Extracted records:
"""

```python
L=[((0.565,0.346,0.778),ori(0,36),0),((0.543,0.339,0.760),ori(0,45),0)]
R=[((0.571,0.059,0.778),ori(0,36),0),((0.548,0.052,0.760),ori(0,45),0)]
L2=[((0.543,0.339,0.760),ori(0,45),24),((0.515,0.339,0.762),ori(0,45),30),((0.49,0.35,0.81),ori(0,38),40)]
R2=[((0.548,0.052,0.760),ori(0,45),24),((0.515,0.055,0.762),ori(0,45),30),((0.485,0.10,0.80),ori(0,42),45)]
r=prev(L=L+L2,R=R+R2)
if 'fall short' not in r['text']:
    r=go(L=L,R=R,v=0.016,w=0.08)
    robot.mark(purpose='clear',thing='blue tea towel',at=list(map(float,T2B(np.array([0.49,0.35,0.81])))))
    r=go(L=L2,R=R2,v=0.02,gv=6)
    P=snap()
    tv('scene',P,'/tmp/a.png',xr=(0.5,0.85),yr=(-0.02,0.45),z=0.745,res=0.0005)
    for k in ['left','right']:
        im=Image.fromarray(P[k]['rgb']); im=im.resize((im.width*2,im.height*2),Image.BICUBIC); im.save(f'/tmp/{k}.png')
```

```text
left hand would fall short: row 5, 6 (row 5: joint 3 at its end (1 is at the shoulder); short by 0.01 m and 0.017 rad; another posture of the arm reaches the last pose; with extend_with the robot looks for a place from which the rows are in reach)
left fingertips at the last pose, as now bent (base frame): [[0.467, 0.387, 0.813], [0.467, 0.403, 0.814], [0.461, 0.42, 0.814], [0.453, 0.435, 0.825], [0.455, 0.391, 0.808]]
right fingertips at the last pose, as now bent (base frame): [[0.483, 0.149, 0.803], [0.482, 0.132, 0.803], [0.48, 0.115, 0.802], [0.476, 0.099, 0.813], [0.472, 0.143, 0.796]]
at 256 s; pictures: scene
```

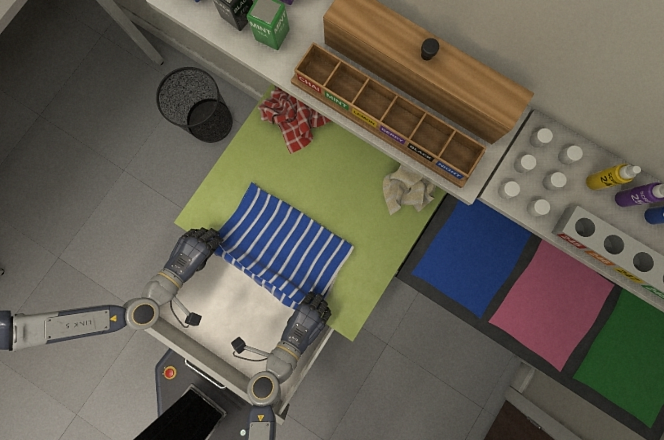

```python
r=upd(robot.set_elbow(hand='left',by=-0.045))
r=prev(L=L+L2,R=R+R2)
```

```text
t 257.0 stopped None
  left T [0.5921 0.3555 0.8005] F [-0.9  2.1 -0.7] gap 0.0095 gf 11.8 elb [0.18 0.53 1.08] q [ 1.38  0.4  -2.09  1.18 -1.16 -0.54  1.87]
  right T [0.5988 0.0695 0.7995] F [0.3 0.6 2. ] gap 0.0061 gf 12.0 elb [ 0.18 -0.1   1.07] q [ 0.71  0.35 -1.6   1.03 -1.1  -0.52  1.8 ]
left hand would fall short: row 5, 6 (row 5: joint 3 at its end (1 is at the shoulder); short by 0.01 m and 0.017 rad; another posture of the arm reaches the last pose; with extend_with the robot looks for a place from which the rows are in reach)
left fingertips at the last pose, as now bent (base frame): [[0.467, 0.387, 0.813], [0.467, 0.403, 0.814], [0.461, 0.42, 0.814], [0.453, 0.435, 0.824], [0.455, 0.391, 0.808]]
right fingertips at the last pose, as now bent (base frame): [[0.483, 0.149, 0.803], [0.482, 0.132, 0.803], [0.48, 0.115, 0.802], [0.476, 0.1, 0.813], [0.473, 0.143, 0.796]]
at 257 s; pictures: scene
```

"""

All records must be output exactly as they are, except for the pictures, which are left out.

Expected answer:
```python
L=[((0.565,0.346,0.778),ori(0,36),0),((0.543,0.339,0.760),ori(0,45),0)]
R=[((0.571,0.059,0.778),ori(0,36),0),((0.548,0.052,0.760),ori(0,45),0)]
L2=[((0.543,0.339,0.760),ori(0,45),24),((0.515,0.339,0.762),ori(0,45),30),((0.49,0.35,0.81),ori(0,38),40)]
R2=[((0.548,0.052,0.760),ori(0,45),24),((0.515,0.055,0.762),ori(0,45),30),((0.485,0.10,0.80),ori(0,42),45)]
r=prev(L=L+L2,R=R+R2)
if 'fall short' not in r['text']:
    r=go(L=L,R=R,v=0.016,w=0.08)
    robot.mark(purpose='clear',thing='blue tea towel',at=list(map(float,T2B(np.array([0.49,0.35,0.81])))))
    r=go(L=L2,R=R2,v=0.02,gv=6)
    P=snap()
    tv('scene',P,'/tmp/a.png',xr=(0.5,0.85),yr=(-0.02,0.45),z=0.745,res=0.0005)
    for k in ['left','right']:
        im=Image.fromarray(P[k]['rgb']); im=im.resize((im.width*2,im.height*2),Image.BICUBIC); im.save(f'/tmp/{k}.png')
```

```text
left hand would fall short: row 5, 6 (row 5: joint 3 at its end (1 is at the shoulder); short by 0.01 m and 0.017 rad; another posture of the arm reaches the last pose; with extend_with the robot looks for a place from which the rows are in reach)
left fingertips at the last pose, as now bent (base frame): [[0.467, 0.387, 0.813], [0.467, 0.403, 0.814], [0.461, 0.42, 0.814], [0.453, 0.435, 0.825], [0.455, 0.391, 0.808]]
right fingertips at the last pose, as now bent (base frame): [[0.483, 0.149, 0.803], [0.482, 0.132, 0.803], [0.48, 0.115, 0.802], [0.476, 0.099, 0.813], [0.472, 0.143, 0.796]]
at 256 s; pictures: scene
```


```python
r=upd(robot.set_elbow(hand='left',by=-0.045))
r=prev(L=L+L2,R=R+R2)
```

```text
t 257.0 stopped None
  left T [0.5921 0.3555 0.8005] F [-0.9  2.1 -0.7] gap 0.0095 gf 11.8 elb [0.18 0.53 1.08] q [ 1.38  0.4  -2.09  1.18 -1.16 -0.54  1.87]
  right T [0.5988 0.0695 0.7995] F [0.3 0.6 2. ] gap 0.0061 gf 12.0 elb [ 0.18 -0.1   1.07] q [ 0.71  0.35 -1.6   1.03 -1.1  -0.52  1.8 ]
left hand would fall short: row 5, 6 (row 5: joint 3 at its end (1 is at the shoulder); short by 0.01 m and 0.017 rad; another posture of the arm reaches the last pose; with extend_with the robot looks for a place from which the rows are in reach)
left fingertips at the last pose, as now bent (base frame): [[0.467, 0.387, 0.813], [0.467, 0.403, 0.814], [0.461, 0.42, 0.814], [0.453, 0.435, 0.824], [0.455, 0.391, 0.808]]
right fingertips at the last pose, as now bent (base frame): [[0.483, 0.149, 0.803], [0.482, 0.132, 0.803], [0.48, 0.115, 0.802], [0.476, 0.1, 0.813], [0.473, 0.143, 0.796]]
at 257 s; pictures: scene
```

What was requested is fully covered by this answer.